Before I start, thanks to all those who e-mailed me over my “sorted weekly tweets.”  I am likely to continue doing them.  That will start next week, because I have had a flood of new clients, and other obligations.

On Fixed Payment Annuities

How often do you run into articles in quality publications talking about annuities that will pay a fixed sum over your life, or over your life if you live past a certain age?  Not often, right?  Right.  Well, today I got two articles on the same day:

Longevity insurance is an important topic, and everyone should consider getting an income that they can’t outlive.  That said, there are two problems with this:

  • Inflation, and
  • Credit risk (will the insurer survive to make the payments?)

It is possible to buy inflation-protected annuities, but at a cost of a lower initial payment.  With credit risk, consider what the state guaranty funds will cover in insolvency, and realize that any payments over that amount could be lost due to insurer insolvency.  If you have a large payment, only buy from strong insurers.

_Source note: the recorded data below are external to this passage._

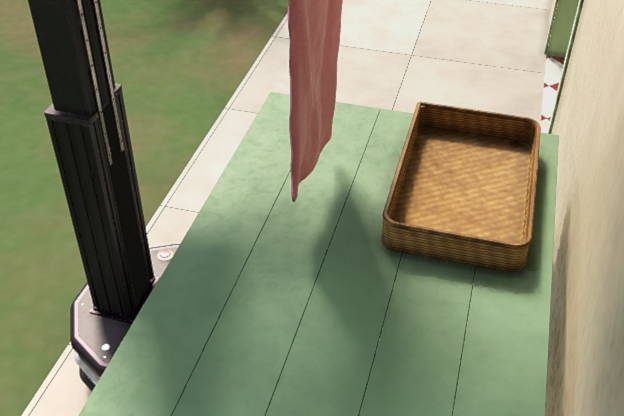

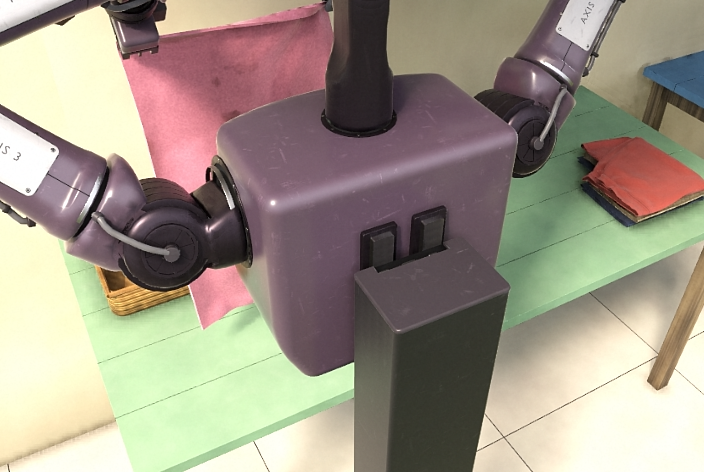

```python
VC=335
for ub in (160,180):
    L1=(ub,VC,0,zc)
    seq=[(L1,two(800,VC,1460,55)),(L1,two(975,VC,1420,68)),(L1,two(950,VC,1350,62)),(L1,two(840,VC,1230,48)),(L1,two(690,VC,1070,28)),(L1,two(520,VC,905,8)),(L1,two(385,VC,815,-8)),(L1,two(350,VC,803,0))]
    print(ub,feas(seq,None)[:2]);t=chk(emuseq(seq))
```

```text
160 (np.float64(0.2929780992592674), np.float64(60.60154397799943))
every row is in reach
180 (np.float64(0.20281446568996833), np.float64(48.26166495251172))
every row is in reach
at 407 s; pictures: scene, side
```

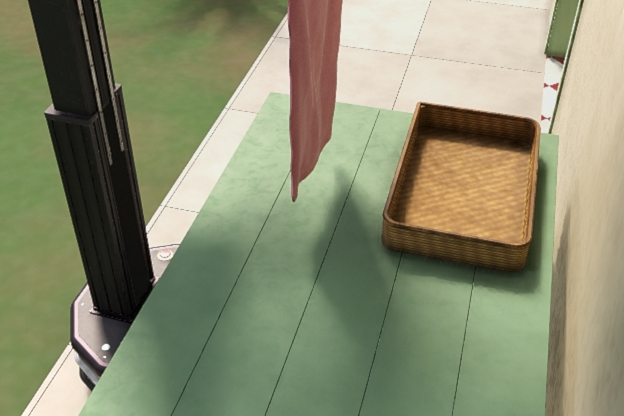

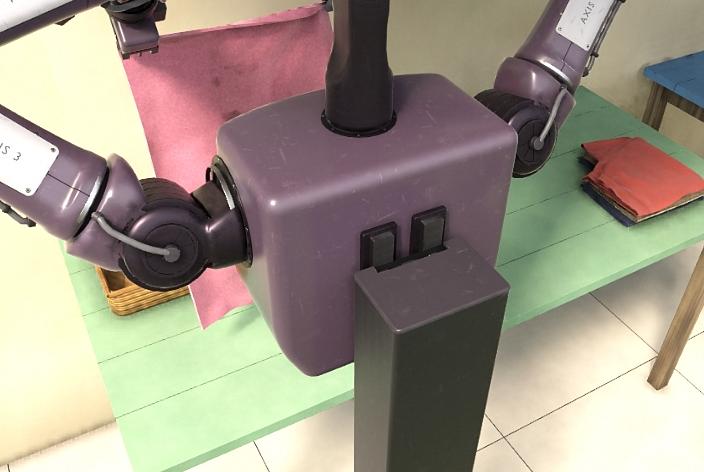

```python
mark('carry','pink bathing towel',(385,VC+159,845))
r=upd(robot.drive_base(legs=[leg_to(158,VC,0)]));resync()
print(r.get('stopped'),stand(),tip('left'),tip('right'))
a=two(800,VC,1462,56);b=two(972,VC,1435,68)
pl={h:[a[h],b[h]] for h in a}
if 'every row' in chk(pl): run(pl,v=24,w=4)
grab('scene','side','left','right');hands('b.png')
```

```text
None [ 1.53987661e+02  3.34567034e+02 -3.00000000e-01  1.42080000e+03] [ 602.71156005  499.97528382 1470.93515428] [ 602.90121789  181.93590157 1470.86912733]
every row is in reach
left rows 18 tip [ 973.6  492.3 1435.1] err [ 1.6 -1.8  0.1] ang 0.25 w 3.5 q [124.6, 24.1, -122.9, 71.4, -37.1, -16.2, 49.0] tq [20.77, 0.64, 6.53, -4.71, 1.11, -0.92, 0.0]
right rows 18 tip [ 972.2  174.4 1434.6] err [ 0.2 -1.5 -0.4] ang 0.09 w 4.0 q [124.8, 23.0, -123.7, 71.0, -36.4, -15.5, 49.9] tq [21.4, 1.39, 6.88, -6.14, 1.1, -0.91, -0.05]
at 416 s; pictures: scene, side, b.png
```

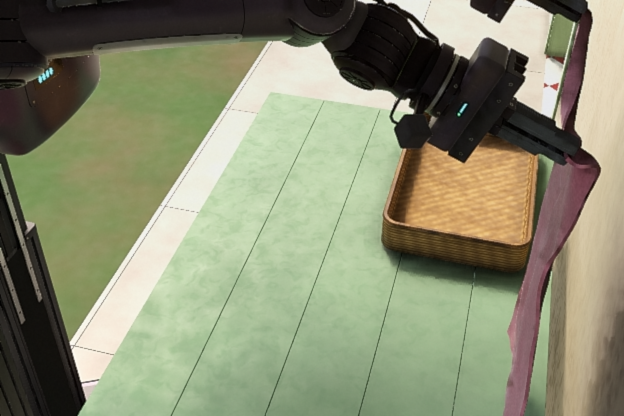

Then there are the deferred fixed payment annuities.   You are 50 years old, and you want a payment stream that kicks in when you are 80, should you live so long.  You can buy a lot of income that far out, which will help you if you survive, subject to the same two main risks: inflation and credit risk.  I am not aware of any deferred inflation-adjusted payment annuities.

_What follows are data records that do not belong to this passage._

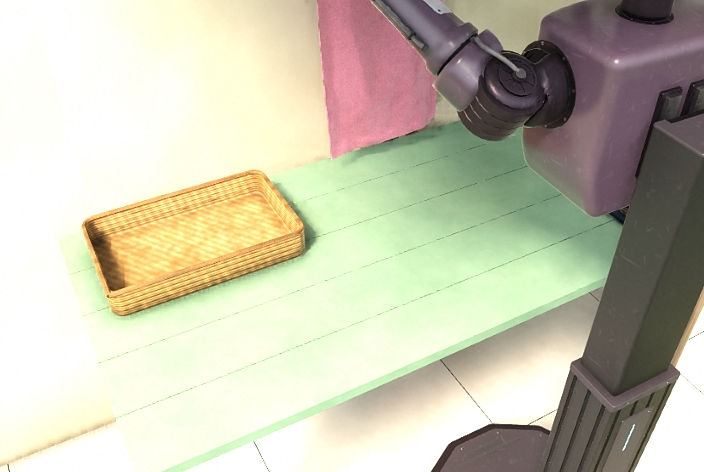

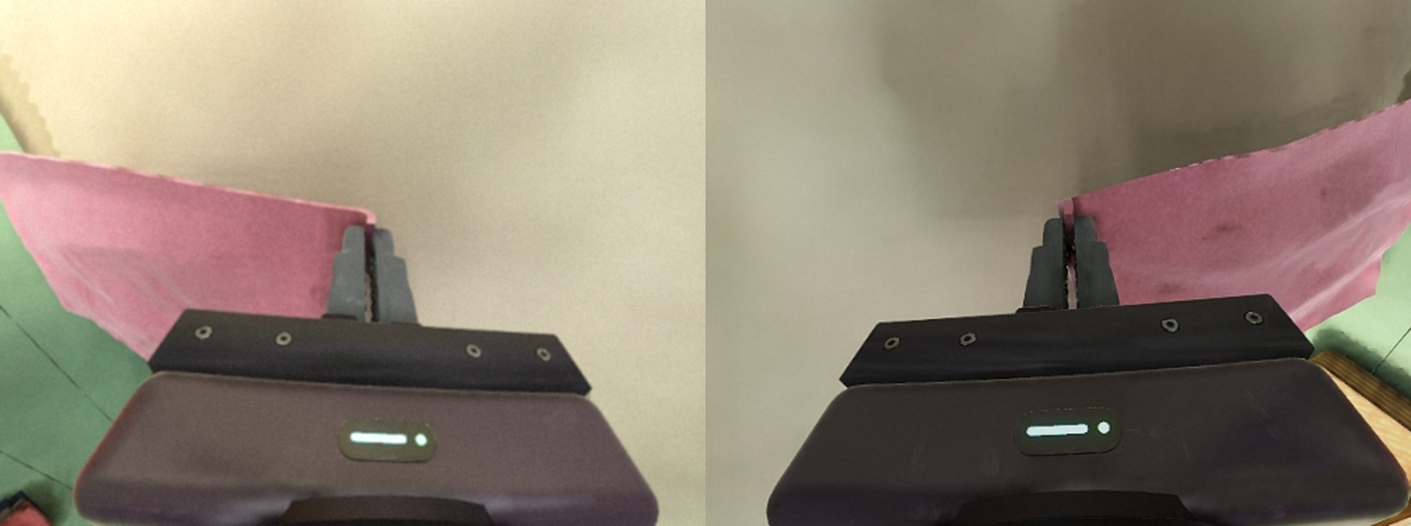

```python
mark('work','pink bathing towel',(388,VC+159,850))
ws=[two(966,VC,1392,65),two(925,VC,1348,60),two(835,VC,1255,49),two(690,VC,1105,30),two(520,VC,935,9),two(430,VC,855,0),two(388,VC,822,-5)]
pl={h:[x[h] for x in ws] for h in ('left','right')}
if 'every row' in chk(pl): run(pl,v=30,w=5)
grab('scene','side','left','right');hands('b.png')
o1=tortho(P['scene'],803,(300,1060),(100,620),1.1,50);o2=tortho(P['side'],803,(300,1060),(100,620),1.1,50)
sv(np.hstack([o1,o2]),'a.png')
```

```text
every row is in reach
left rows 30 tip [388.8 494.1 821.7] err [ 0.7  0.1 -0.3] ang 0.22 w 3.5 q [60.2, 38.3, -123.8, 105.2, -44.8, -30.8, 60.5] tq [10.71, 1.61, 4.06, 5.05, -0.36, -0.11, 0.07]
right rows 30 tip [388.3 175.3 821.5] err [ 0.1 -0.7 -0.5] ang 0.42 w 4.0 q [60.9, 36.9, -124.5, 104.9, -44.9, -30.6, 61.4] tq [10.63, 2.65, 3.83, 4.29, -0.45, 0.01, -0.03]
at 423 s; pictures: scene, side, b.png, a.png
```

Now, you can think of your annuity as a replacement for long-dated fixed interest bonds.  A portfolio of fixed payment annuities, cash, maybe some commodities/gold, and stocks could be very stable, balancing the risks of inflation and deflation, and of high and low real rates.

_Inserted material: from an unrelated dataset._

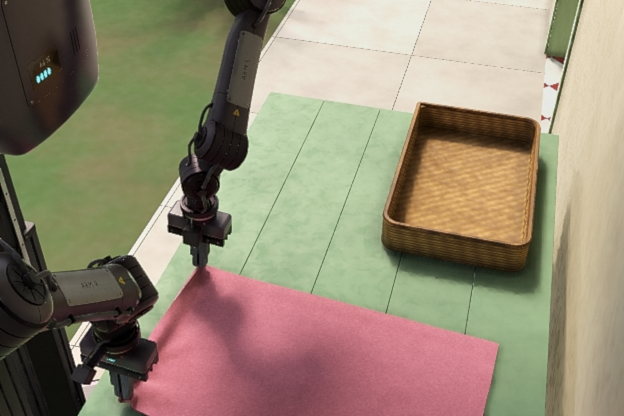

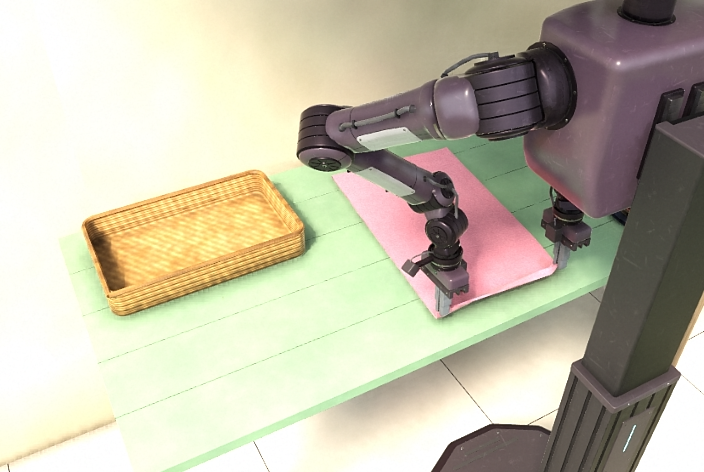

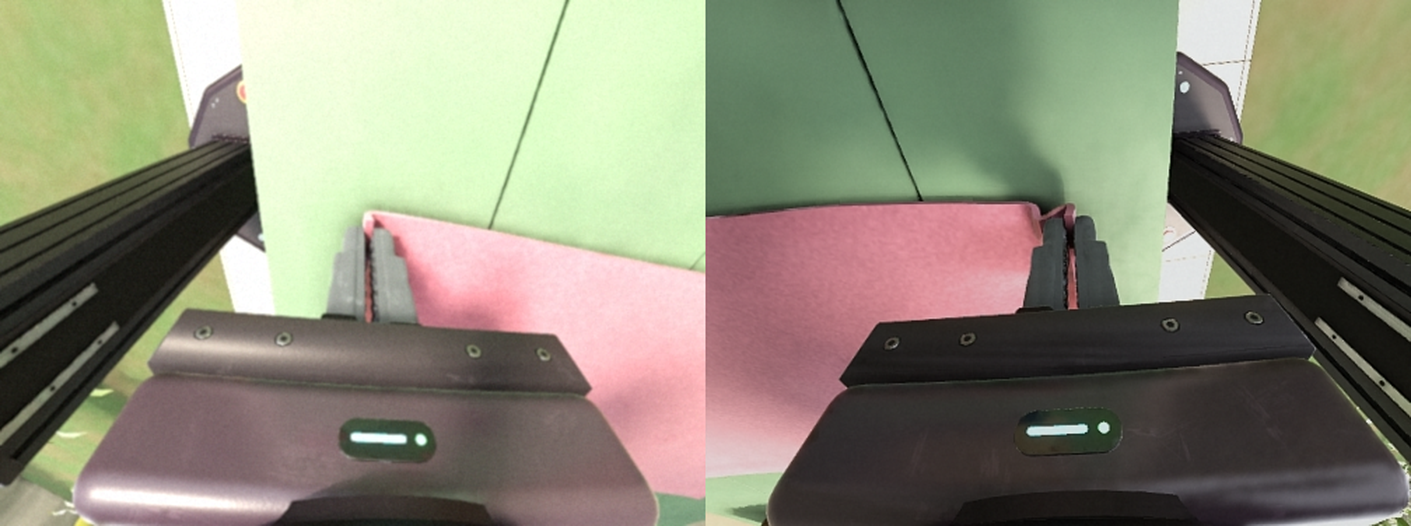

There is the added benefit of the regular income which is useful to average people, who are okay with budgeting, but really don’t understand investments.  Just beware inflation and credit risk.

One more note: most insurance agents will never suggest immediate annuities to you because when you buy one, that’s the last commission the agent ever gets.  They would rather you buy a deferred annuity, where they can gain another commission when the surrender charge period is up, and roll you to a new product.

Summary

Longevity insurance is good, but be sure you avoid credit risk, and have other assets to compensate for potential inflation risk.

1 Comment

  • TimP says:

    David, IMO agents don’t sell fixed, immediate annuities because they are a hard sell. The buyer “loses” the money invested in exchange for the guaranteed income stream.

    However, in the right circumstances: zero risk tolerance, long-life expectancy, other assets; an immediate annuity will beat any other guaranteed income stream, especially with the lower tax bite if the contract is bought with non-tax-deferred capital.